World News Intel

The reopening of Japan’s international border, along with the National Travel Support
campaign, have helped boost the average daily rate (ADR) of hotels
in Tokyo
beyond pre-pandemic comparables for two straight months.

According to STR, the rise in room rates was preceded by improving
occupancy rates, which came in at 74.8% in December 2022 and dropped
slightly in January 2023 (to 69%) due to seasonality.

The occupancy rate in
January was still 11.8% lower than the
corresponding month in 2019, but January’s ADR of JPY20,055.58 beat
that pre-pandemic comparable by 14.7%.

“The Tokyo hotel
market is structured predominantly under leases, and hoteliers
prioritize occupancy over ADR as the way to consistently drive performance and pay those leases,” said Shiori Sakurai, STR
business development manager. “Operators are cautious about
achieving higher rates at the expense of occupancy and will often
let occupancy growth lead before taking the steps to push ADR.”

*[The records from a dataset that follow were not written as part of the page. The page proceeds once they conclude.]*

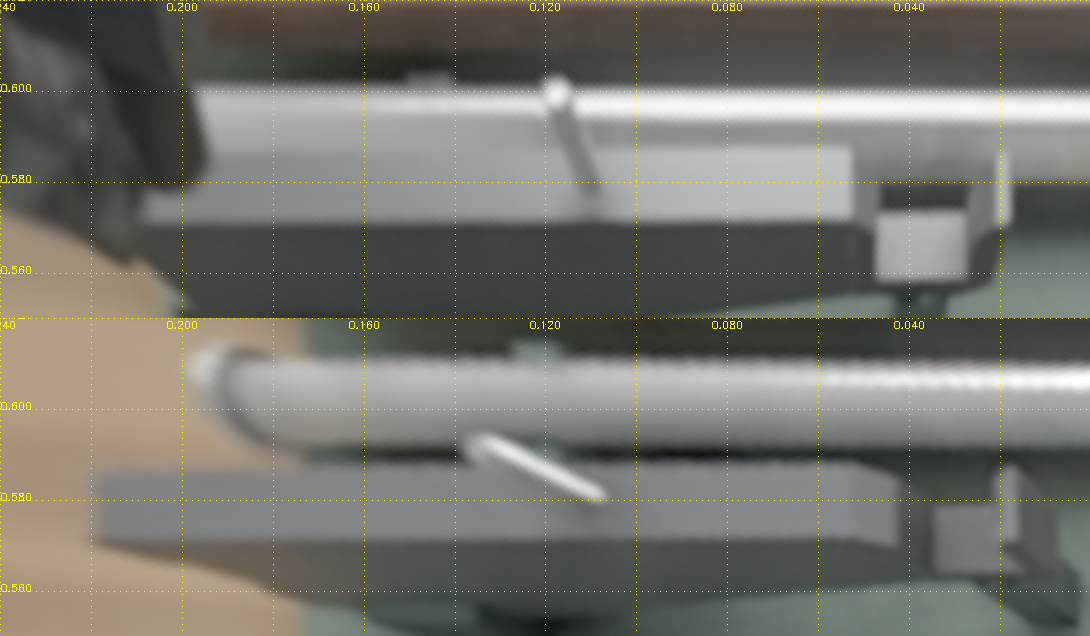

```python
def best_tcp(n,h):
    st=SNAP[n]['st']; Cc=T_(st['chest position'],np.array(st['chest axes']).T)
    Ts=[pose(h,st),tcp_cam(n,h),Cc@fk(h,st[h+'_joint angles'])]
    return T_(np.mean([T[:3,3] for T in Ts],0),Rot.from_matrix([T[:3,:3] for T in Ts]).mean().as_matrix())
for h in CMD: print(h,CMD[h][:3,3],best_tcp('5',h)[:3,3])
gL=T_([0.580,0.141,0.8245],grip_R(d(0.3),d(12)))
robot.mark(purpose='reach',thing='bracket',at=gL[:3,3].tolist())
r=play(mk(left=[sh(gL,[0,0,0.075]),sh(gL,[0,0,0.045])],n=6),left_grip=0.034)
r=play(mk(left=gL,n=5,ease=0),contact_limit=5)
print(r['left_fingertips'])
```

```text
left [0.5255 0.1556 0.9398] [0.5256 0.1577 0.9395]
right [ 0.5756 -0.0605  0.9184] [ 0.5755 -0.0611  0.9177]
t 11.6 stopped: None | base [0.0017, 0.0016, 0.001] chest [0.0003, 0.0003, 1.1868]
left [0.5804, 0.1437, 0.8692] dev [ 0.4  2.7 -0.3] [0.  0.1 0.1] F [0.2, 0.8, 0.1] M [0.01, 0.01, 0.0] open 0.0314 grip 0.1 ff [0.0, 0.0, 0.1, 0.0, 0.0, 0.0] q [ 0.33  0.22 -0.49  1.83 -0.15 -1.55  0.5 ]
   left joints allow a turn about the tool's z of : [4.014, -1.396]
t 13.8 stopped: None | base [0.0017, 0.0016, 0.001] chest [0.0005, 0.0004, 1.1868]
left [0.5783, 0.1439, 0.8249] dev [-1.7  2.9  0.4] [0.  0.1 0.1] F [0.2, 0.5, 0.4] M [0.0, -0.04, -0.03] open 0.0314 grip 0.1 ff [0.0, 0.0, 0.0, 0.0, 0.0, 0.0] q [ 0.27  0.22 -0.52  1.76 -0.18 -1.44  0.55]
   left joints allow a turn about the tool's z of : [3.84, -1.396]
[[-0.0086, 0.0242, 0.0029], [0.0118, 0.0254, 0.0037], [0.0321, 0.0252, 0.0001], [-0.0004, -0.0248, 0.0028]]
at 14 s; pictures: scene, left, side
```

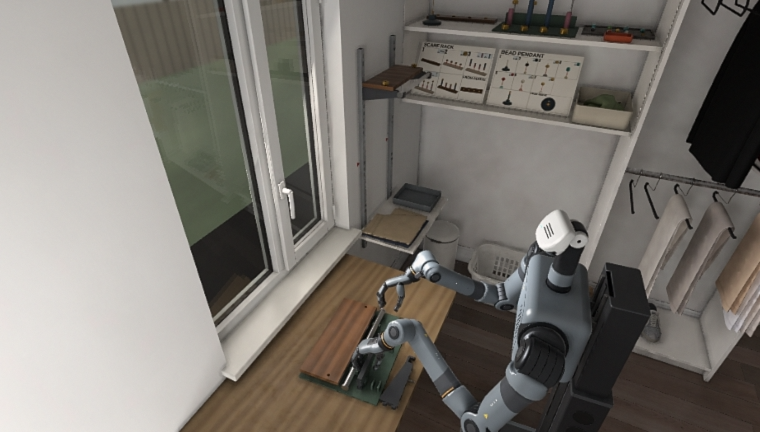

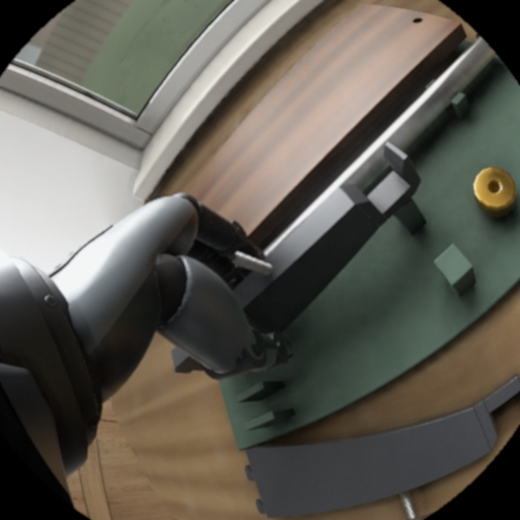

According to the Japan National Tourism
Organization (JNTO), Japan welcomed approximately 1,370,000
visitor arrivals from overseas in December 2022, up +11,237.3%.

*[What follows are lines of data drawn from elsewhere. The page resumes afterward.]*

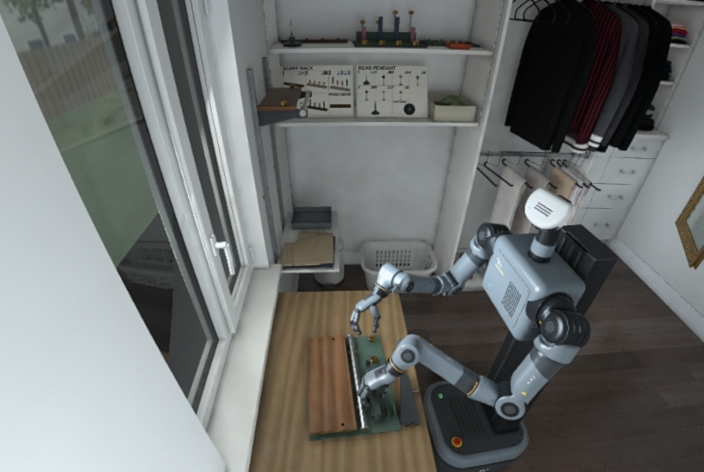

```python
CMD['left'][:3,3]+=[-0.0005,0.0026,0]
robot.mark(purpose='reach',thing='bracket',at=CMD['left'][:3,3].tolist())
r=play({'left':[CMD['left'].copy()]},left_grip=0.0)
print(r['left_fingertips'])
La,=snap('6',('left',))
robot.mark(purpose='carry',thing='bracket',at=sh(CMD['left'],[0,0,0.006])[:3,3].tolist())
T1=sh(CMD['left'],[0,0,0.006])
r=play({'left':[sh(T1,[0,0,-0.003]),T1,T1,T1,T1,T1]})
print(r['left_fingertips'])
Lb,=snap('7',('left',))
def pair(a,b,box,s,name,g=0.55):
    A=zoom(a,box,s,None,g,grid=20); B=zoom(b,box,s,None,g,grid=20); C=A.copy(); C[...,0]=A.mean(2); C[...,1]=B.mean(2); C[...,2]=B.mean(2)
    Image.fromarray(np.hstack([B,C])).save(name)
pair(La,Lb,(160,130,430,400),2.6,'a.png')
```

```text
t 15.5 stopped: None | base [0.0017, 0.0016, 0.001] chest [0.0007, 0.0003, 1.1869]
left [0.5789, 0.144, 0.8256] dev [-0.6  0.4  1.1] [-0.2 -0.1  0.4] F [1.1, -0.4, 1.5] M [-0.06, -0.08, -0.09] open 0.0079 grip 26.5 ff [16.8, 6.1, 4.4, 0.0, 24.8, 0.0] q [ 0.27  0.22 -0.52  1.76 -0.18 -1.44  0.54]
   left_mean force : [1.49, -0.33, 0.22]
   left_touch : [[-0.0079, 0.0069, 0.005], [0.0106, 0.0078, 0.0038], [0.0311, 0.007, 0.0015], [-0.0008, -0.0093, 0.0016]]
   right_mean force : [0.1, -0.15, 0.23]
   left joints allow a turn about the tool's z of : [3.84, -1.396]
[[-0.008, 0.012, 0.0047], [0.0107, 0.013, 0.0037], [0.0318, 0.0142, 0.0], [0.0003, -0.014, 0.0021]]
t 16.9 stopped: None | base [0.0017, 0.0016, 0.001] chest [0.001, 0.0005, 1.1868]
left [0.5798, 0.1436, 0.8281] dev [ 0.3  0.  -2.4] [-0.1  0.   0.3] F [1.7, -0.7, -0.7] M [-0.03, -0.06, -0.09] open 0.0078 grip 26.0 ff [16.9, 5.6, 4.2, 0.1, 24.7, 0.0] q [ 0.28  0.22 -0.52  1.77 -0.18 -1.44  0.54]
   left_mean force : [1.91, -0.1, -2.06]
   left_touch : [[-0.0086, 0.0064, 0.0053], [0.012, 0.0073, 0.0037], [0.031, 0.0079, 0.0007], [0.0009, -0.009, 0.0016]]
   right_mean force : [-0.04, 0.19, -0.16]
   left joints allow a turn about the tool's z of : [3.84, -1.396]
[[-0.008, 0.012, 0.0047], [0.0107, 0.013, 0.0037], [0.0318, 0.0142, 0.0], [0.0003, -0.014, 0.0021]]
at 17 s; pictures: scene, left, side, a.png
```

In total, Japan welcomed approximately 3,831,897
visitor arrivals between January and December 2022, though its
border remained closed for much of that time.

“For Japan as a whole, the greatest correlation of hotel
performance metrics exists between actual occupancy and ADR
growth. When occupancy rises, ADR will follow,” Sakurai said.
“Recently, that trend has played out thanks to international
borders reopening, which allowed a much-needed segment of demand
back into the city, as well as the government simultaneously
subsidizing domestic tourism. Tokyo was well below pre-pandemic
levels in top and bottom-line performance for much of 2022, but
there has been a clear upward trend since the fourth quarter of
last year. While there is still a way to go to reach recovery,
recent months’ developments have been encouraging.”